WASHINGTON: Donald Trump a offert sa médiation à l'Egypte et l'Ethiopie à propos du mégabarrage sur le Nil, le plus grand d'Afrique, dans une lettre adressée au dirigeant égyptien Abdel Fattah al-Sissi et rendue publique vendredi par la Maison Blanche.

"Je suis prêt à relancer la médiation américaine entre l'Egypte et l'Ethiopie afin de résoudre de manière responsable et définitive la question du partage des eaux du Nil", écrit le président américain dans ce courrier.

Il a ajouté qu'"aucun Etat dans la région ne devrait contrôler de manière unilatérale les ressources précieuses du Nil et, ce faisant, désavantager ses voisins".

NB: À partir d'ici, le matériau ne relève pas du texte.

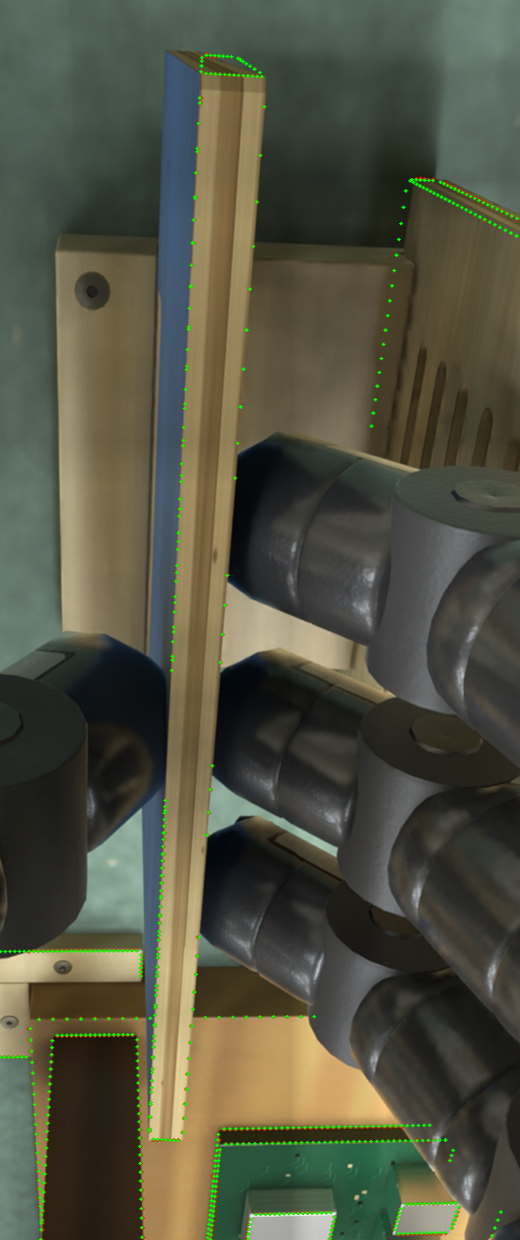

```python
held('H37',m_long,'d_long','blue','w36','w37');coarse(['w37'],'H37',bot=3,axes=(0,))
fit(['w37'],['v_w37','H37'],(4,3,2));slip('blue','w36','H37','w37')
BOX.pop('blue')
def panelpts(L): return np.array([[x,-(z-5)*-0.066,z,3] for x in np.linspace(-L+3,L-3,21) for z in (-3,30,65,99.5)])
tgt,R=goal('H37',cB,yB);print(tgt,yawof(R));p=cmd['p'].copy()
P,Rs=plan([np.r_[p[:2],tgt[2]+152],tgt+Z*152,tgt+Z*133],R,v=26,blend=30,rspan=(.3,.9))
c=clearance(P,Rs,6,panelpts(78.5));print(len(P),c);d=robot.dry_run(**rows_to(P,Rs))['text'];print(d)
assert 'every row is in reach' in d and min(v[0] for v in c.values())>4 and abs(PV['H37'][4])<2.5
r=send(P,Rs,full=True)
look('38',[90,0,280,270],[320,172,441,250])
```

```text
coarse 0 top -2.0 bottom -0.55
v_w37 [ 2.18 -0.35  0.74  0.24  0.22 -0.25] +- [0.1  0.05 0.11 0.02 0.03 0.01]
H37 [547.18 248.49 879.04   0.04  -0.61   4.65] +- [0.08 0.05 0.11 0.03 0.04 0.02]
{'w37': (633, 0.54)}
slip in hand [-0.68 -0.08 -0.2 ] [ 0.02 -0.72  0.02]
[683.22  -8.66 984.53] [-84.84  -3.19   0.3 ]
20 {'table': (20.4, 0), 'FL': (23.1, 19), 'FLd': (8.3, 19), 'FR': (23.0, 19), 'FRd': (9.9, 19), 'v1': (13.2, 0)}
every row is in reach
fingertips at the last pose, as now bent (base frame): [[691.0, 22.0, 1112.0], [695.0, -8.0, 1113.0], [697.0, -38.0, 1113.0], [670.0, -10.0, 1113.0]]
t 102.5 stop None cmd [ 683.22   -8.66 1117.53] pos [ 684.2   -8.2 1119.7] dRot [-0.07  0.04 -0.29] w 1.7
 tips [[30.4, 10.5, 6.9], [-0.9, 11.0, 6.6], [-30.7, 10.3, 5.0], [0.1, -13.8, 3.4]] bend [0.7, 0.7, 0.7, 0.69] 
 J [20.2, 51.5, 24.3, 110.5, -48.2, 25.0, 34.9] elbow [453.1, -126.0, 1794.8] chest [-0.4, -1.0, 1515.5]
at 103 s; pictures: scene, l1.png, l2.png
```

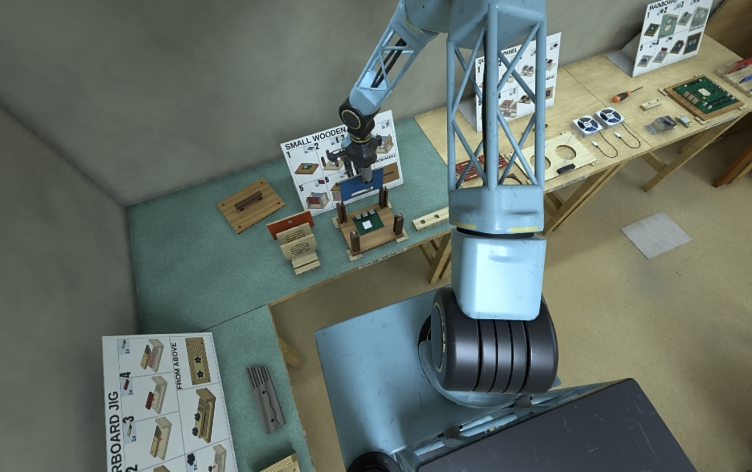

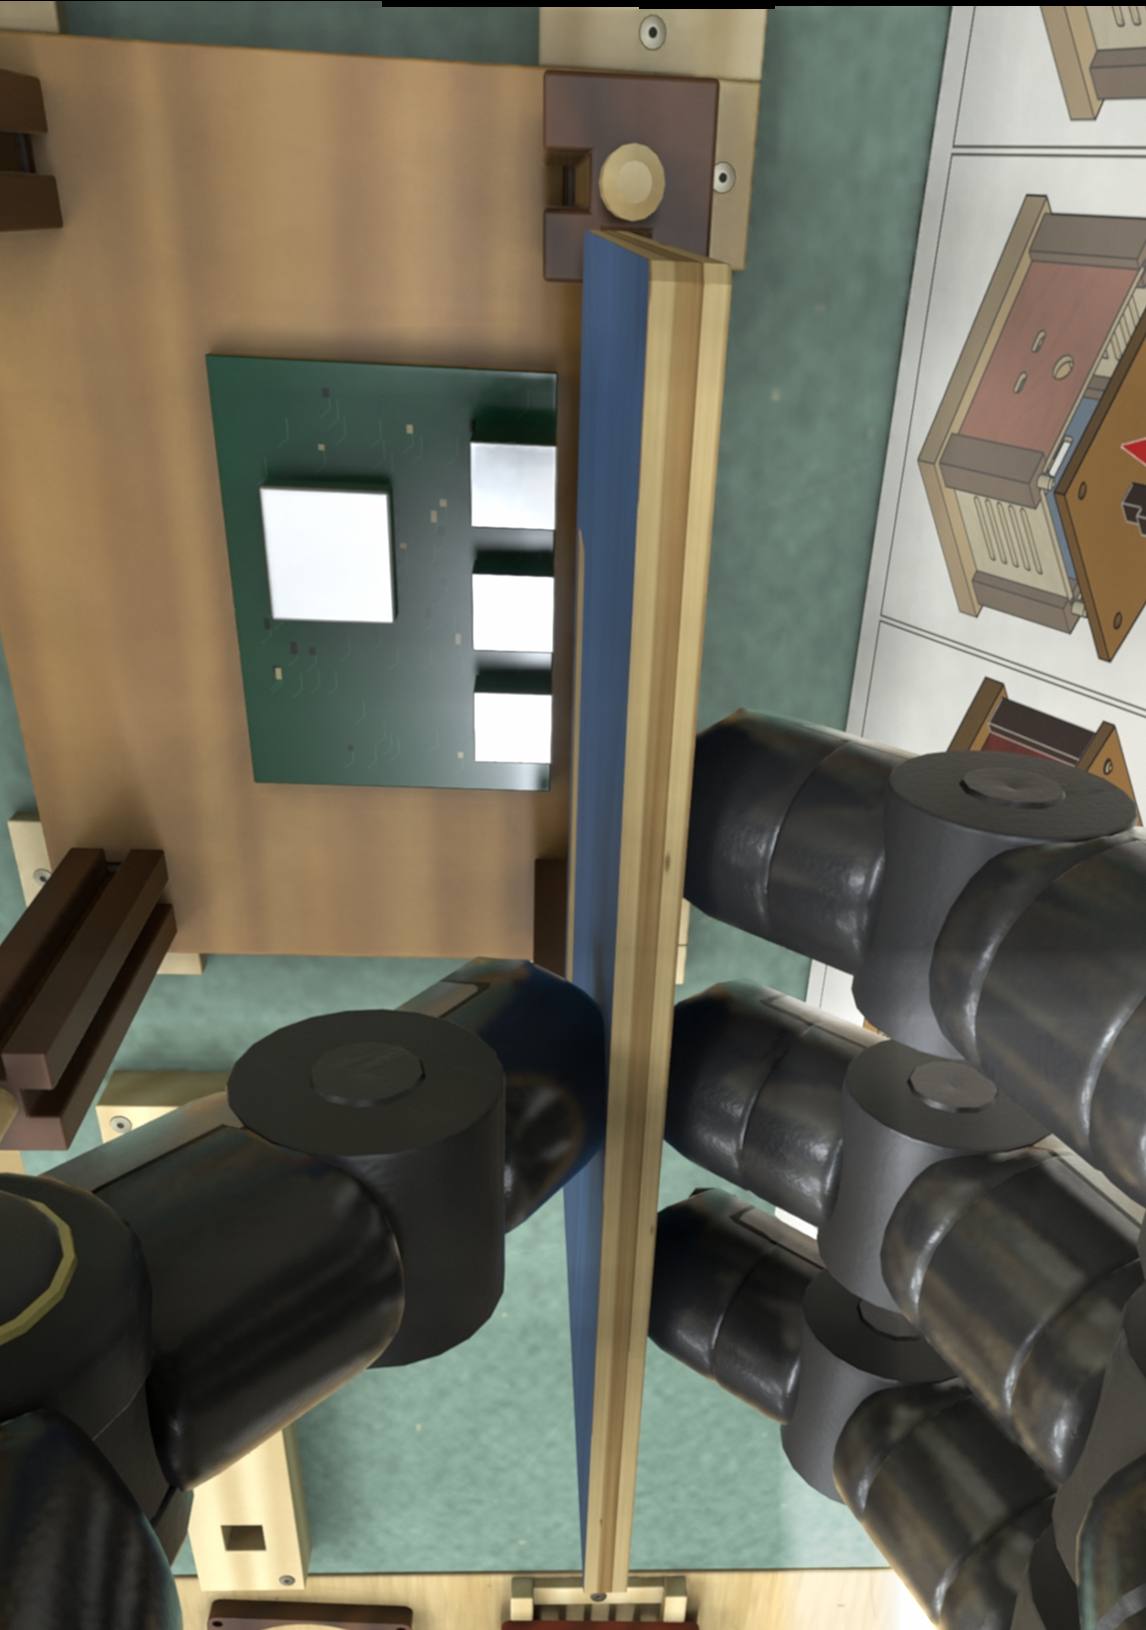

Le dirigeant républicain a souligné qu'il espérait trouver une formule garantissant un approvisionnement en eau prévisible pour l'Egypte et le Soudan, et permettant à l'Ethiopie de vendre ou de fournir de l'électricité aux deux pays en aval.

Dans ce courrier, avec copie aux dirigeants saoudien, émirati, éthiopien et soudanais, M. Trump salue le rôle joué par l'Egypte dans le cessez-le-feu entre Israël et le Hamas à Gaza.

Et il dit "sincèrement espérer que cette dispute légitime à propos du GERD ne mènera pas à un conflit armé majeur entre l'Egypte et l'Ethiopie".

L'Ethiopie, après 14 ans de travaux, a officiellement inauguré en septembre son Grand barrage de la Renaissance (GERD) sur le Nil, plus grand ouvrage hydroélectrique d'Afrique, malgré les tensions générées avec l'Egypte en particulier, qui le qualifie de "menace existentielle", craignant un tarissement de sa principale source d'approvisionnement en eau.

Le GERD se trouve sur le Nil Bleu, qui prend sa source en Ethiopie et s'écoule jusqu'au Soudan, où il rencontre le Nil Blanc pour former le Nil. Le Nil Bleu fournit jusqu'à 85% des eaux du Nil.

Or l'Egypte et ses environ 110 millions d'habitants dépendent à 97% du Nil pour leurs besoins hydriques, notamment pour l'agriculture.

Le Soudan a également fait part de son inquiétude.

Différentes tentatives de médiation depuis une décennie entre les trois pays - sous l'égide successivement des Etats-Unis, de la Banque mondiale, de la Russie, des Emirats arabes unis et de l'Union africaine - ont toutes échoué.